While structured data remains the low-hanging fruit, the ability to extract insights from unstructured data will define AI-driven finance in the coming years.
It can be a challenge to deploy AI or machine learning solutions within an enterprise, particularly when building solutions internally. The process starts with setting up the development environment, where developers work with domain experts (like CFOs) to prepare enterprise-specific data. This preparation can be time-consuming. After the data is ready, the next step is training the AI model, whether built from scratch or customised from open-source solutions, followed by packaging, serialising and deploying it into the enterprise system. Even after deployment, the model requires ongoing retraining as new data, such as updated financial reports or competitor shifts, comes in.

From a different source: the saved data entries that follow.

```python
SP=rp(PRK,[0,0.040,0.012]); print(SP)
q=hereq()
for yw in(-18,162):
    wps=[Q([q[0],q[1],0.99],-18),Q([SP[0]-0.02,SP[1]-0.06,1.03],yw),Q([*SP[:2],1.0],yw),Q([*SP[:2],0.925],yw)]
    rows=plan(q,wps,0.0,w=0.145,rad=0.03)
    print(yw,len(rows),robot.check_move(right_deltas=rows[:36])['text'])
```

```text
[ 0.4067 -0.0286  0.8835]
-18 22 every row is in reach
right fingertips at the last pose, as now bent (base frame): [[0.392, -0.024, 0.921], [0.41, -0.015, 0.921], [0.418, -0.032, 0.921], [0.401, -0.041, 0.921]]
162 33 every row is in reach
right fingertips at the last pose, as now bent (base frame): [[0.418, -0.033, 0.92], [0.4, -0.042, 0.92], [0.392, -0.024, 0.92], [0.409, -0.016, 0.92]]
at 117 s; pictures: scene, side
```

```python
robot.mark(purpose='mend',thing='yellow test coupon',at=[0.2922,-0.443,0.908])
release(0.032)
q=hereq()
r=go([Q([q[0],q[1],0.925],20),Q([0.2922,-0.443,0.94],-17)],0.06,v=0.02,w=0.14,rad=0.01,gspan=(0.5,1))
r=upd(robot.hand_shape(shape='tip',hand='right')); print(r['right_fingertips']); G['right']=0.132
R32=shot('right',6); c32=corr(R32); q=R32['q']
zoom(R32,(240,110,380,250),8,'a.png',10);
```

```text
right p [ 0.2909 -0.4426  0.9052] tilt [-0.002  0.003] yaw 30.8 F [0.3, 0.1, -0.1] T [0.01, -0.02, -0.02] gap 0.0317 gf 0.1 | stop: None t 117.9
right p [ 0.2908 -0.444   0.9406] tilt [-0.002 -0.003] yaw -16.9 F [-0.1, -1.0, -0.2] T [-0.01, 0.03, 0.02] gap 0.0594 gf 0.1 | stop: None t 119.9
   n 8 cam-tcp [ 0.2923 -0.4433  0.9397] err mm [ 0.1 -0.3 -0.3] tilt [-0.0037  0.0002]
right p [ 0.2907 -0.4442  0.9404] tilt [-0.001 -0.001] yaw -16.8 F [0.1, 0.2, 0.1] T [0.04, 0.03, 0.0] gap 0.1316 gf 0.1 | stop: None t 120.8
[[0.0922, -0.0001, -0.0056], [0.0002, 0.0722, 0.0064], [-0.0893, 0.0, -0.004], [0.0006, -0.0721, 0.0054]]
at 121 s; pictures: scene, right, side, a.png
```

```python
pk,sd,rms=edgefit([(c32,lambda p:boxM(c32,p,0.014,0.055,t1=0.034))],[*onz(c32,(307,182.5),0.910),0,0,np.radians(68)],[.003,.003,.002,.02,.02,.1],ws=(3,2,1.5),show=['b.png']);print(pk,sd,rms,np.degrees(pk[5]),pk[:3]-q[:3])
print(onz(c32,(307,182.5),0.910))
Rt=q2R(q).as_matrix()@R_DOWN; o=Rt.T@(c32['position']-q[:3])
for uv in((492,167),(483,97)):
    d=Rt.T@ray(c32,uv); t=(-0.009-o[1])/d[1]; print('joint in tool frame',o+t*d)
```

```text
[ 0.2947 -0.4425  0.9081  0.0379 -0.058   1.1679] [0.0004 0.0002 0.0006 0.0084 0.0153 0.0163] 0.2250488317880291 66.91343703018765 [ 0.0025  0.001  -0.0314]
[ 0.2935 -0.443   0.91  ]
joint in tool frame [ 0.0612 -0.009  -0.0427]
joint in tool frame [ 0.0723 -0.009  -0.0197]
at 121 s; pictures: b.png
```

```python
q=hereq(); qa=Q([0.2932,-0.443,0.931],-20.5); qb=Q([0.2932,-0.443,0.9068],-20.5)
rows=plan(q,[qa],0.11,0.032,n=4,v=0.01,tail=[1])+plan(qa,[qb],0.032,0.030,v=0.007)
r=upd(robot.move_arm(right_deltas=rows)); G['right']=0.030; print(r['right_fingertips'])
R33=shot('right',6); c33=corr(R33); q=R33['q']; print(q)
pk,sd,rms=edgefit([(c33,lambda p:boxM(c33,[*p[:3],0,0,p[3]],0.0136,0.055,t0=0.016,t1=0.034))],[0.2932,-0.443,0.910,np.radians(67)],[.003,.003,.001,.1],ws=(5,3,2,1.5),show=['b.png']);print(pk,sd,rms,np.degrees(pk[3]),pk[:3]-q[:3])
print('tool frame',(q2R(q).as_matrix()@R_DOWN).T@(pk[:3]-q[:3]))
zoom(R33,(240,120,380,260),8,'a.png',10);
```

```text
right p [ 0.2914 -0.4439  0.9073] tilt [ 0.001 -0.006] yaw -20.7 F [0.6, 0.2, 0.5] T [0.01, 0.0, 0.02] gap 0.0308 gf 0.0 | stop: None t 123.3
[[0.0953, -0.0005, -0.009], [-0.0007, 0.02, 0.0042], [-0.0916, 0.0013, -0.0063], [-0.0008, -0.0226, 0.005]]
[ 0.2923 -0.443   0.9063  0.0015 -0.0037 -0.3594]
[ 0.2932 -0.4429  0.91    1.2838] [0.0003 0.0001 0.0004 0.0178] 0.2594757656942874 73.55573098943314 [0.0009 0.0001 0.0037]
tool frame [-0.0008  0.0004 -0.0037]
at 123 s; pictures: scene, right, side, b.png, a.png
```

The process also involves managing the large computing power needed to scale AI solutions. Beyond deployment, continuous monitoring of the model's performance and the associated running costs is essential. While these complexities are part of building custom AI solutions internally, using AI from vendors like ERP or CRM providers simplifies the process. Nevertheless, understanding these steps highlights the challenges and resources required to implement AI at scale within an organisation.
Finance leaders should start by focusing on existing tools and platforms, particularly those provided by their ERP and CRM vendors. This is the low-hanging fruit for a quick and impactful start. AI technologies are advancing rapidly, with new tools, algorithms and data sets emerging weekly. While the hype surrounding AI can sometimes make it seem overvalued, rapid progress in this area makes it clear that AI is a long-term play with significant potential. Therefore, by leveraging current tool vendors, Finance leaders can integrate AI solutions without the need for extensive internal development or facing immediate regulatory challenges.
AI has reached remarkable levels of cognitive capability, with models like GPT-4 achieving an estimated IQ of 152, outperforming 99% of human test-takers. These advancements enable AI to excel in complex assessments such as the SAT, GRE and even professional certification exams. However, this raises a philosophical debate: as AI becomes more capable, does it make humans less intelligent by reducing the need for critical thinking? While historically, automation has given rise to shifting cognitive behaviour – from calculators simplifying arithmetic to smartphones replacing memory recall – it also expands opportunities for higher-level abstract thinking. The real challenge lies in whether individuals leverage AI to enhance their capabilities or instead, become overly reliant on it. Ultimately, AI’s impact is not inherently good or bad, but depends on how societies and businesses choose to harness its potential.